Well, the 2021 Golden Globe Awards have come and gone, just about how we’ve come to expect a pandemic-era ceremony to come and go: messy and weird, but infused with a refreshing spontaneity that comes from the usual awards-show polish getting stripped away. Iconic co-hosts Tina Fey and Amy Poehler presided over the evening, broadcasting simultaneously from the Rainbow Room in Manhattan and the Beverly Hilton in L.A., each before a small audience of masked first responders. Nominees in varying degrees of finery were patched in from living rooms, offices, and hotels around the world.
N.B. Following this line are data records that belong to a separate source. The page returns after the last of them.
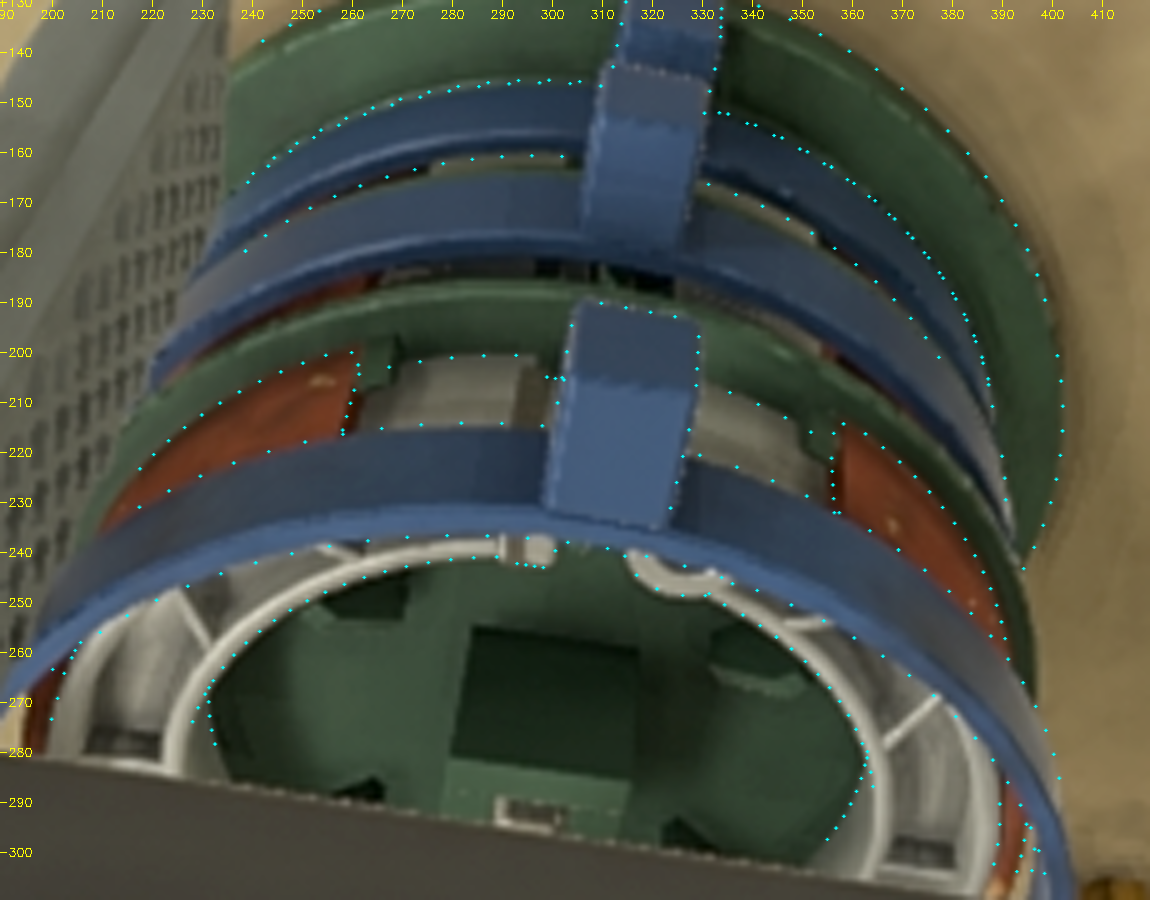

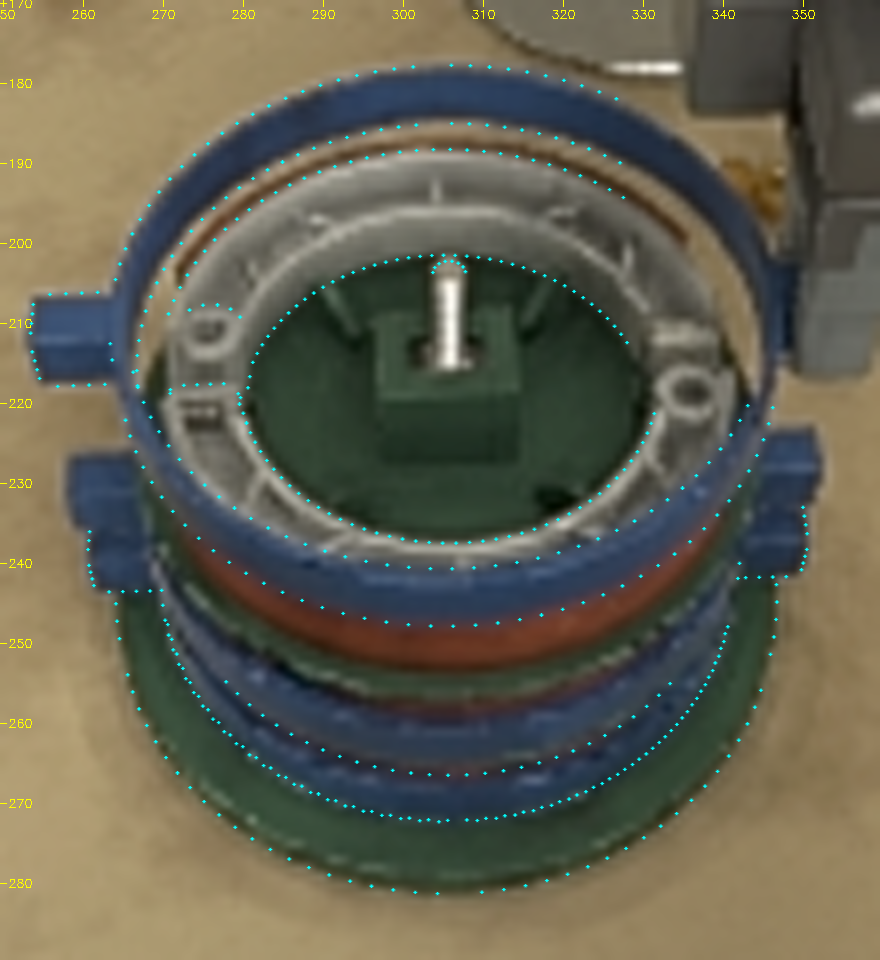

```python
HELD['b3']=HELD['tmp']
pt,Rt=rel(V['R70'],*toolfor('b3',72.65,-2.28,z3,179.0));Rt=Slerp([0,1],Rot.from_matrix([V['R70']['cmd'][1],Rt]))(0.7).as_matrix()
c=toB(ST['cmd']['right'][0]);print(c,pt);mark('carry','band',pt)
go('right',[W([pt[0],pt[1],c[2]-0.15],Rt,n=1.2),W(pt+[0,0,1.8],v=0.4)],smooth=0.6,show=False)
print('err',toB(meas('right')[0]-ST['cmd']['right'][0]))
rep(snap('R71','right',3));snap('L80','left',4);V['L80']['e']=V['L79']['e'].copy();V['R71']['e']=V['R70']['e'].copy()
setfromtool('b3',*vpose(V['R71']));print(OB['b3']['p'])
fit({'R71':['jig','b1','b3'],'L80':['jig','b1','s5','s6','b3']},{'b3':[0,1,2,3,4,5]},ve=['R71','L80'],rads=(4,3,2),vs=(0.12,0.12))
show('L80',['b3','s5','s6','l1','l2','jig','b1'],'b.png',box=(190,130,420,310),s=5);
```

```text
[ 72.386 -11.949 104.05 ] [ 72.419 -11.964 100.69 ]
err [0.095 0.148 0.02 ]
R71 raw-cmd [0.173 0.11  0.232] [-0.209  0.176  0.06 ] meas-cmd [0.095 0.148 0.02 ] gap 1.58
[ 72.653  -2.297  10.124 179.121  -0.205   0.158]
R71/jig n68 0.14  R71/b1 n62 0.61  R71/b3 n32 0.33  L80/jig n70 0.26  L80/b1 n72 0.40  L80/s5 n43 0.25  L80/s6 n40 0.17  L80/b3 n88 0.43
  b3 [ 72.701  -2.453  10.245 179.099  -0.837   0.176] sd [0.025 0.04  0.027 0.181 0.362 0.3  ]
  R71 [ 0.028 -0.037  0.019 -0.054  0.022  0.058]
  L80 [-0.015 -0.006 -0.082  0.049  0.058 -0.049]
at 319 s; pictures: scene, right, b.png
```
Aside from the Jodie Foster’s dog, Jason Sudeikis’ hoodie, and Cynthia Nixon’s Bernie Sanders-in-mittens cutout, the biggest buzz of this year’s Globes was about what and who the Hollywood Foreign Press Association didn’t honor. The voting body, which notably has no black members, put forth a majority-white slate of contenders, icing out a lot of great work by creators and actors of color (ahem, Michaela Coel). Still, there was some good news on the diversity front at the 78th annual ceremony: Chloe Zhao took home best director for Nomadland, becoming the first woman to win that honor in 37 years and the first Asian woman ever to do so. The night’s other big winners were Borat Subsequent Moviefilm for best comedy film, The Crown for TV drama, and first-time actor Andra Day, who beat out heavyweights including Frances McDormand and Viola Davis with a best actress nod for The United States vs. Billie Holiday.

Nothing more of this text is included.